Your mission, should you choose to accept it...

"My first instinct was to not write a Philip Marlowe story. I didn't really want to. This whole idea of a franchise, to me, is something like James Bond. But I thought to myself that if I could make him old and set it in the Mexico where I had lived in 1990, I could do it. That way, it wasn't just a pastiche based on research or what other people had already done — I could draw from my own experience.

"It was a flattering yet dangerous proposition, one where the diehard Chandler fans will sneer at you for not being up to the standards of the master. I don't want to compete with Raymond Chandler. I don't want to compete with other Marlowe writers, like John Banville or Robert B. Parker. With Only to SIeep, I wanted to write my own book. If I had not been able to find my own voice in this, I would not have accepted it."

Chivalry, dead or alive

"There's a medieval, romantic aspect to Marlowe, which I think is what Chandler intended. It's such an anachronism in the culture that we have now. It's maybe even an aspect of outmoded masculinity, which is maybe not outmoded at all, but it's certainly part of a masculinity that no longer has credibility today.

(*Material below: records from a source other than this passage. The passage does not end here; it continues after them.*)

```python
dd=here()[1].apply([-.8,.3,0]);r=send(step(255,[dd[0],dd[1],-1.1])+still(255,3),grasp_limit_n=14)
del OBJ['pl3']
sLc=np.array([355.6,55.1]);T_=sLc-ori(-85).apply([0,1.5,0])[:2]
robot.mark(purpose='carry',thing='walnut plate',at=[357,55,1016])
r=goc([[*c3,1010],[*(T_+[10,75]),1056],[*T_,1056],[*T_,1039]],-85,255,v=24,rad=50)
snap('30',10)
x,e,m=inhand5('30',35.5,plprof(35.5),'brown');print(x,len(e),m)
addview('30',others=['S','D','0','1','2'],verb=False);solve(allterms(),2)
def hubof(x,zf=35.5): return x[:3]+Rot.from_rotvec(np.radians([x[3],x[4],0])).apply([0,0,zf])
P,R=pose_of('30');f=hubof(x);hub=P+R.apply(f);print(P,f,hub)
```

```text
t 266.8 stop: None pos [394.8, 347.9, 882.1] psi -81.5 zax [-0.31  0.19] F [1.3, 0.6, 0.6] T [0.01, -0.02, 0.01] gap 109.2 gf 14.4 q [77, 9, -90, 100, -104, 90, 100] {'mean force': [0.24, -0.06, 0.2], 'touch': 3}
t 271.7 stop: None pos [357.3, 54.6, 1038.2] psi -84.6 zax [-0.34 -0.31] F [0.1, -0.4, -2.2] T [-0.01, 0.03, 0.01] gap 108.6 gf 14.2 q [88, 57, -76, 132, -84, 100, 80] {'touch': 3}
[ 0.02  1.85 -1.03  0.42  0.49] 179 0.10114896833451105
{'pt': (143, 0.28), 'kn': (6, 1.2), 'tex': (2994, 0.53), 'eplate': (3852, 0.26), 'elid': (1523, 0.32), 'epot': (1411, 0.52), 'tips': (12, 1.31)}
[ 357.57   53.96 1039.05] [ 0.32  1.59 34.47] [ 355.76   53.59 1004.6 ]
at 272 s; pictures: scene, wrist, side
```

"Masculinity it may be, but it's also gentle and generous in spirit. It's a point to consider whether such virtues are more durable than we like to think, or whether they survive more than we think and are felt by more people than we realize. I think, actually, that it is a kind of eternal aspect of the male character." 
 
An evocative sense of place

"I think we grow out of the landscapes we grew up in. It was D. H. Lawrence who coined the phrase 'the spirit of place' and I was a great devotee of Lawrence when I was a kid. It was Lawrence who famously arrived in a place and immediately started writing about it, even though he'd never been there before. His idea was that place itself has a kind of mystical electricity, one that you can feel in the animal sense, and you can even describe it.

"Place is a completely enigmatic thing. It's not something necessarily cultural; it's more than that. Landscapes have a kind of energy and a kind of character that is definitely distinct. For example, I go to Mongolia every year because I love archery. There's something about the spirit of place there in the Gobi desert that refreshes me in some way."